More than half of lenders based in Chugoku, Koshinetsu, Shikoku and Tohoku earned less revenue.
The rapidly ageing population in Japan will deal a heavier blow to banks in the regions whose working-age populations are contracting faster and are already grappling with shrinking loan balances, according to a report from Moody's. Banks in regions with the smallest working-age populations as percentages of total populations have below-average LTD ratios.
Moreover, around 60% of regional banks that earned less revenue from loans and fees than operating expenses in fiscal 2017 are based in the Chugoku, Koshinetsu, Shikoku and Tohoku regions, where populations are ageing most rapidly (in the 31-33% range) unlike Tokyo and Kanto whose elderly population are in the 23-27% range.
Japan's population started decliing in 2008 and the government is predicting a further decline of 16% from 2017 to 2045 and with the share of people aged over 65 to grow from 28% to 37% of the population.
“Pressure on profitability is particularly severe for small banks that have limited options to mitigate declines in net interest income, their main revenue source,” the ratings agency said, noting that this will lead to a decrease in credit and many corporates to accumulate cash holdings, which creates excess liquidity in the system.
“Regional banks are largely funded with deposits, and reflecting the lack of lending opportunities, their loan-to-deposit (LTD) ratios are below 80%,” Moody’s said.

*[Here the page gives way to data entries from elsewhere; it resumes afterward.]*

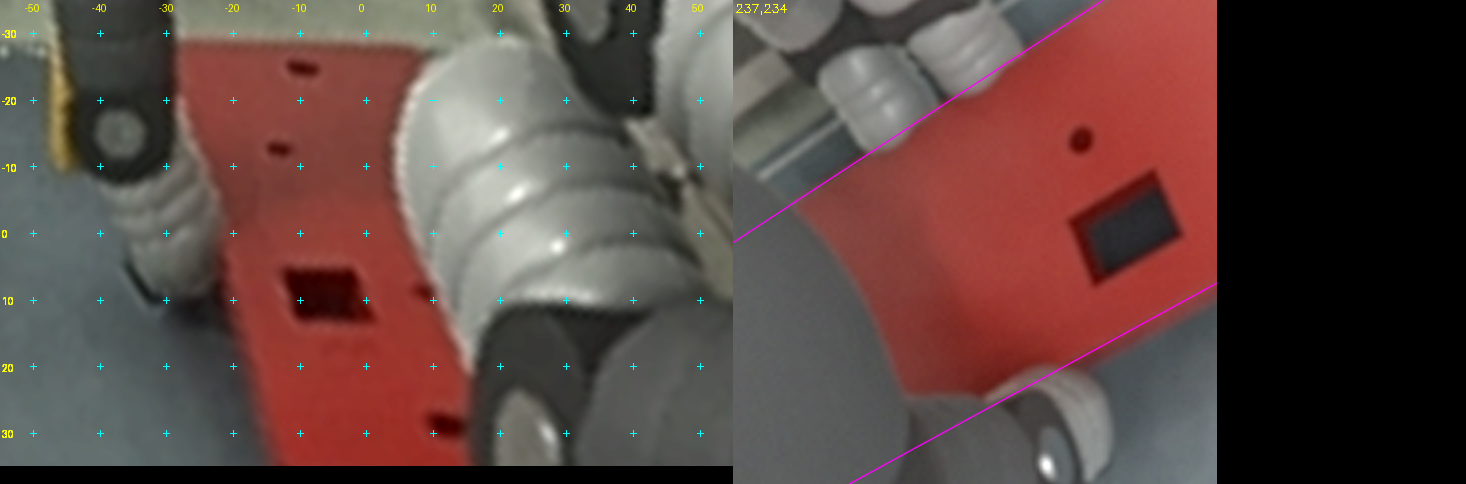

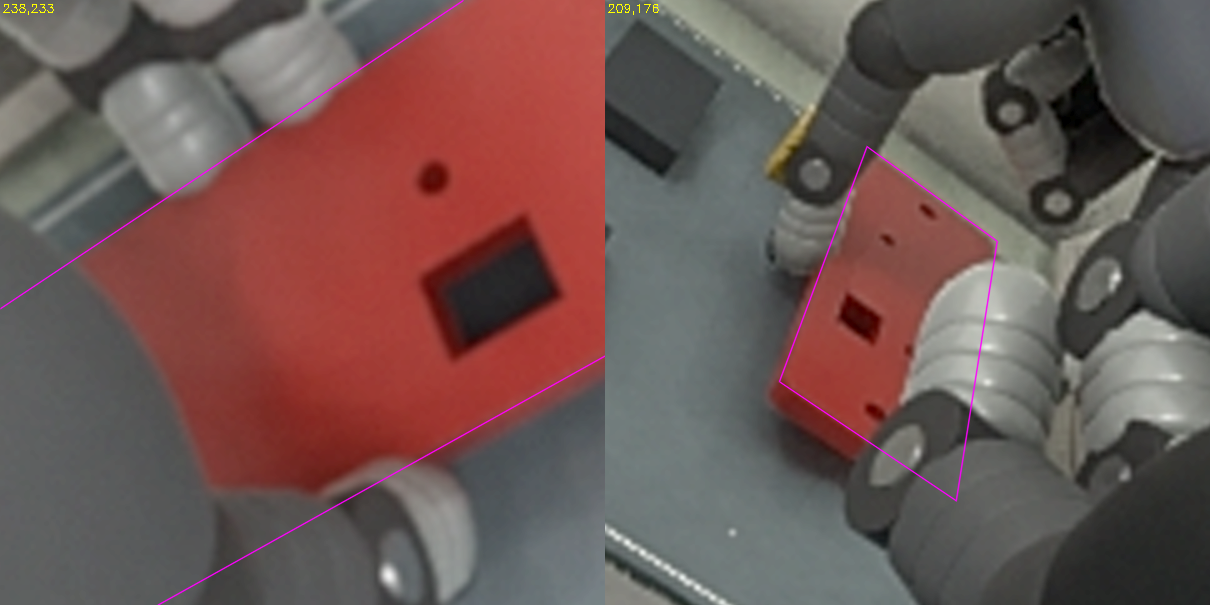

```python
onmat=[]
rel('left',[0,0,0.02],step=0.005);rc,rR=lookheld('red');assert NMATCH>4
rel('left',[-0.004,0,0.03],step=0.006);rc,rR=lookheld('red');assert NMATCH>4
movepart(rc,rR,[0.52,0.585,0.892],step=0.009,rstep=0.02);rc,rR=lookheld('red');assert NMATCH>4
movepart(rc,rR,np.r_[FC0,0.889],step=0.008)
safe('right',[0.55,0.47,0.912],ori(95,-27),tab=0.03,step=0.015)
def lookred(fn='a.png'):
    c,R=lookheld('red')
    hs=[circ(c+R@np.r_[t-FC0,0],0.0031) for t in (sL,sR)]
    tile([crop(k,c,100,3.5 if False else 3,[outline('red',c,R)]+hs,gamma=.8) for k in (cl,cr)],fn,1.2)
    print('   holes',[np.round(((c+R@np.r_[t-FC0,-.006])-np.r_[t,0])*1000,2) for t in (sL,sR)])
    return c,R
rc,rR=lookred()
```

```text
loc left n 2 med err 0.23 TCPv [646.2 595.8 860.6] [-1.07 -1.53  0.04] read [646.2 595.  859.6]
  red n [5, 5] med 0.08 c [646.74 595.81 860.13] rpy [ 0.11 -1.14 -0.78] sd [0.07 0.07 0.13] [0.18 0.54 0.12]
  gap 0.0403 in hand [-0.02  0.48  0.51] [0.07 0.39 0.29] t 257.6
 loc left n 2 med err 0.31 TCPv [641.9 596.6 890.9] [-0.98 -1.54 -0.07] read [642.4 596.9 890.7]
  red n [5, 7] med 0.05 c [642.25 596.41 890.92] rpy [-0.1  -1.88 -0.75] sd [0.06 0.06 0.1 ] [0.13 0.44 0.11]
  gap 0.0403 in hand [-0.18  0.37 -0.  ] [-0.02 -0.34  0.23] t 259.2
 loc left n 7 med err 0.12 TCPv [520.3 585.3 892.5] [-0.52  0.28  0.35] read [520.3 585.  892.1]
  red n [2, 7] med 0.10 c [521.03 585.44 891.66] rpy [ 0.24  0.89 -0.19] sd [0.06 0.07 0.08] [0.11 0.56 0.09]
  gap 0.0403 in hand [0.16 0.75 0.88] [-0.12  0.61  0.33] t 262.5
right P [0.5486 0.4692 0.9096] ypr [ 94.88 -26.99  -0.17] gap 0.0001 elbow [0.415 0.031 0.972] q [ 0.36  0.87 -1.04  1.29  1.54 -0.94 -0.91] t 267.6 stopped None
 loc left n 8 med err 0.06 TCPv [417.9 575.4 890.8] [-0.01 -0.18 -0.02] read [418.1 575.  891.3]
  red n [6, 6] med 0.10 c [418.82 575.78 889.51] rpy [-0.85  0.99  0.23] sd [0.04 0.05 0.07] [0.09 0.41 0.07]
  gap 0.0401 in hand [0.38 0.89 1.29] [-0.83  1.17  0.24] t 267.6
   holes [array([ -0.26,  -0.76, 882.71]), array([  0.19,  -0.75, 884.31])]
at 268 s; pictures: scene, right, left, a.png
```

Data showed that banks in regions with the smallest working-age populations as percentages of total populations have below-average LTD ratios. Also, about 60% of regional banks that earned less revenue from loans and fees than operating expenses in fiscal 2017 are based in the Chugoku, Koshinetsu, Shikoku and Tohoku regions, where populations are ageing most rapidly.
These issues will not be as much a struggle for large institutions equipped with resources to invest in new businesses and can diversify their revenue sources away from domestic interest income, the ratings agency said.
Moody’s also noted that growing non-interest income is not a feasible option for small banks because they lack either resources to invest in product development or the capability to offer complex products, and in any event, demand for such products amongst their clients is minimal.